Pour terminer, voici une dégustation de quelques stars de Châteauneuf-du-Pape. Nous commençons par le Domaine de la Janasse Cuvée Chaupin 2006. Cette maison fait partie des grandes progressions depuis les années 90 selon la Revue des Vins de France et quoi de plus beau que sa cuvée de prestige pour nous le démontrer. Sa robe rubis brillant aux reflets violacés annonce un vin jeune. Le nez est très aérien, pénétrant, sur des notes de framboise, cassis, pétrole. Je trouve ce vin encore tannique, puissant sur des arômes mûrs de framboise et de cerise, mais je n’oublie pas sa rondeur et son onctuosité. Il augure une longue garde qui lui permettra de dévoiler une palette d’arômes plus riche ainsi que d’assouplir ses tannins encore bien fermes. IVV : 88/100.

Disons le tout de suite, le Domaine du Vieux Télégraphe 2006 a été la grande déception de la soirée, ce qui prouve que ce millésime 2006 ne restera pas dans les mémoires en Rhône Sud. D’autant que j’ai le souvenir de 2005 magnifiques faits par les Domaines Brunier lors d’une dégustation en fin d’année dernière. La robe est rouge brillant aux reflets clairs. Le nez est friand (bonbon frais) sur les agrumes, les fruits rouges. L’attaque est franche, légère, élégante, avec une trame acide cristalline. La finale est moyennement longue sur les herbes de Provence. Certes le vin n’a pas de défauts, mais je m’attendais à plus de la part de ce domaine phare de l’appellation. Surtout à un prix caviste avoisinant les 50€ ! IVV : 88/100. Nettement en deçà de son pedigree, surtout comparé aux deux vins suivants…

Le vin de la soirée restera ce Château La Nerthe rouge 2005. Un grand millésime, un domaine phare et ça se sent. La robe est d’un rouge sombre et presque impénétrable. Très parfumé au nez, il conjugue race et élégance, avec une magnifique évolution sur la réglisse, les fleurs (violette), la cerise, la fraise. Le tout est très intégré. Superbe ! L’attaque est franche et dévoile un vin puissant, aux tannins encore un peu serrés, mais à la personnalité affirmée. La finale est longue, veloutée, sur une touche animale. Un vin d’une grande harmonie. Rien à redire, si ce n’est que La Nerthe s’est surpassée dans ce grand millésime, alors imaginez les cuvées de prestige !… A ne pas manquer ! IVV : 92/100.
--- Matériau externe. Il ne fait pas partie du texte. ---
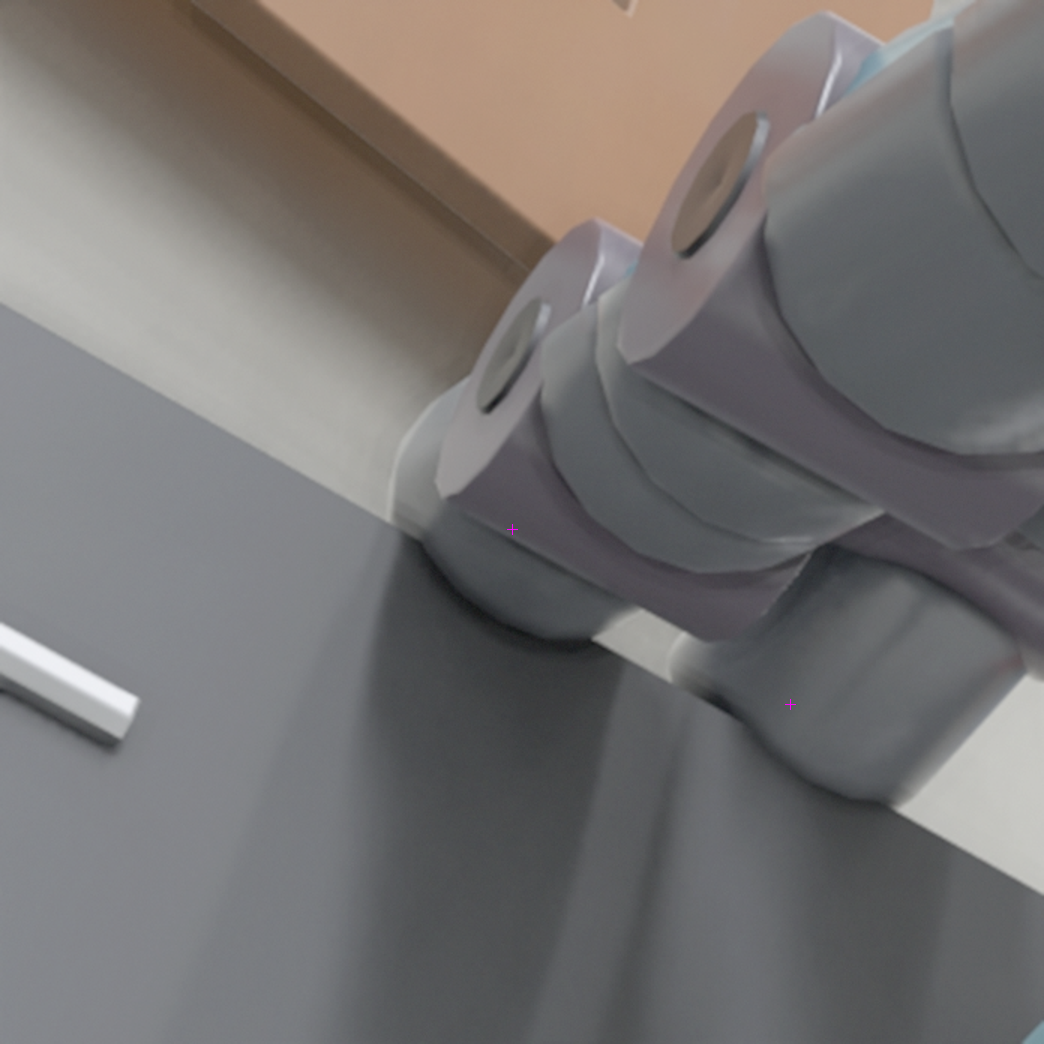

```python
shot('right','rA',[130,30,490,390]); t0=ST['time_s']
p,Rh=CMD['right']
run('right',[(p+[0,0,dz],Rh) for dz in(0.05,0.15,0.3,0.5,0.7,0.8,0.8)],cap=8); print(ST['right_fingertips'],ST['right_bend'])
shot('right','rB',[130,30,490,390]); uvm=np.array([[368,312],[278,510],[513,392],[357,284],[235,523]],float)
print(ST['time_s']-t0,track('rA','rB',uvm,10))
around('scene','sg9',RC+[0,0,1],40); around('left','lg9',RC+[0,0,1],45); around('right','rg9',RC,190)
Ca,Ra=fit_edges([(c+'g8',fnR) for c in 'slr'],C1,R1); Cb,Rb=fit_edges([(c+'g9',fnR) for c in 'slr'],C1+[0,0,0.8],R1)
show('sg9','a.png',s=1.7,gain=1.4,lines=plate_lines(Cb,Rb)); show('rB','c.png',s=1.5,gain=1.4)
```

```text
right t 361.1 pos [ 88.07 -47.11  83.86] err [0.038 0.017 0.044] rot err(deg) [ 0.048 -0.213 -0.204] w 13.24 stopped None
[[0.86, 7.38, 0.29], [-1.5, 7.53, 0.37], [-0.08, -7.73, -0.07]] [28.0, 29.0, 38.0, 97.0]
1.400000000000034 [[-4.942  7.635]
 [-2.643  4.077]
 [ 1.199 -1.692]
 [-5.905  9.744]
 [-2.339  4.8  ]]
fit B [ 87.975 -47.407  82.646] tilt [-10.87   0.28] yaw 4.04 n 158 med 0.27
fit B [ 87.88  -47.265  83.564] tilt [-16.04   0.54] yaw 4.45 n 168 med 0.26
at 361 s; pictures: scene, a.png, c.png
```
Enfin, nous terminons par une maison certes moins connue du grand public, mais qui nous a offert un vin de classe ! Le Domaine de Marcoux est un précurseur en matière de biodynamie et a connu une magnifique progression sous l’impulsion de très bonnes critiques publiées dans les guides anglophones. Son Châteauneuf-du-Pape 2004 est d’une couleur rubis. Son nez est d’une grande précision et d’une grande race : le fruit (cerise, prune) est comme enlacé dans les épices (thym, romarin), on perçoit aussi la truffe ainsi que des notes automnales. L’attaque est fraîche, légère avant qu’un ensemble de grand volume ne s’impose avec une certaine puissance. La finale est éclatante, sur la prune, avec une acidité qui confère longueur et élégance. Un grand Châteauneuf de terroir. IVV : 91/100.

En somme, j’ai eu la chance de participer à une nouvelle grande dégustation de Châteauneuf-du-Pape. Entre tradition et modernité, plusieurs grands domaines sont soucieux de proposer la qualité requise par une appellation de renommée mondiale. Pour preuve, toutes maisons proposées ce soir travaillent la vigne avec respect (culture raisonnée, biologique ou biodynamique). Le grand souvenir de la soirée restera Château la Nerthe, dont les deux vins ont dominé la dégustation à côté du Domaine de Marcoux 2004 et de cet original Côtes du Rhône  » Les Quartz  » 2006 du Domaine du Clos du Caillou. Un grand merci à Fabrice et à tous mes compagnons de dégustation qui, je l’espère, prendront un aussi grand plaisir à lire ce billet que j’en ai eu à l’écrire.